Trump took aim at one of the judges without specifying which one, saying, “I will not comment on the statements made by, certainly one judge.” The panel was made up of Judge William C. Canby Jr., appointed by Jimmy Carter; Judge Richard R. Clifton, named by George W. Bush; and Michelle T. Friedland, nominated by Barack Obama.
“If these judges wanted to, in my opinion, help the court in terms of respect for the court, they’d do what they should be doing,” Trump said. “It’s so sad.”
By contrast, he lavished praise on a federal judge in Boston who last week ruled that the travel ban could stay in place. “Right on — they were perfect,” Trump said of that judge’s comments.
Peter Wallison, who served as White House counsel to President Ronald Reagan, said: “It’s not illegal, it’s not a violation of the law to do these things, but it’s bad policy because it raises questions about the independence of the courts, and it raises questions about the judicial system as a whole when the president says this.” Trump defended the process that yielded the executive order, saying he had initially wanted to wait a week or even a month before issuing the travel ban.

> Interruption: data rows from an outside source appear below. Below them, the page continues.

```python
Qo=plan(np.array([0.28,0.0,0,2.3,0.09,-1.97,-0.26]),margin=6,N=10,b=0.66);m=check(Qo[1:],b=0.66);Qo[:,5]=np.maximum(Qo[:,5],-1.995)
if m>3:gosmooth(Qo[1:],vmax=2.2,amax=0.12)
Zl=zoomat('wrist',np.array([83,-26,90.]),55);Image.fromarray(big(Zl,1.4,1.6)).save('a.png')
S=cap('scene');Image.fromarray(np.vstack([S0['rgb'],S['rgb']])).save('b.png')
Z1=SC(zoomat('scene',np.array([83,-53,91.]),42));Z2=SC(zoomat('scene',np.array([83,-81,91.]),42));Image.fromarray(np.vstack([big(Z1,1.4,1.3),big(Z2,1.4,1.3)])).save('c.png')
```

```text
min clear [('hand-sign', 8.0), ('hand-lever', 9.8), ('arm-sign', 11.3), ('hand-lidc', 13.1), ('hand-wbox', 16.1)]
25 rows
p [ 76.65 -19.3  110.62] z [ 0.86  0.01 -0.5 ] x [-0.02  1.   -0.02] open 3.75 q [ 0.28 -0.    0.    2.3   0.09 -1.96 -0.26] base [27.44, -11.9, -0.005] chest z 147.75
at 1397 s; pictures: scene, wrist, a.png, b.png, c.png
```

But the president said he was told by law enforcement officials that doing so would prompt a flood of people, including some with “very evil intentions,” to rush into the United States before the restrictions took effect.
“We do things well; we did things right,” Trump said. “I suggested a month, then I said, ‘Well, what about a week?’ They said no, you can’t do that because then people are going to pour in before the toughness goes on.”
That account appears to be at odds with the one given by several senior officials, who have said they were not fully briefed on the details of Trump’s order until the day the president signed it at the Pentagon.
The president told the law enforcement officers that he was acting solely out of a concern about terrorism, a threat he said had deepened since he took office and gained access to information about the risks facing Americans.
“Believe me; I’ve learned a lot in the last two weeks, and terrorism is a far greater threat than the people of our country understand,” Trump said. “But we’re going to take care of it. We’re going to win.”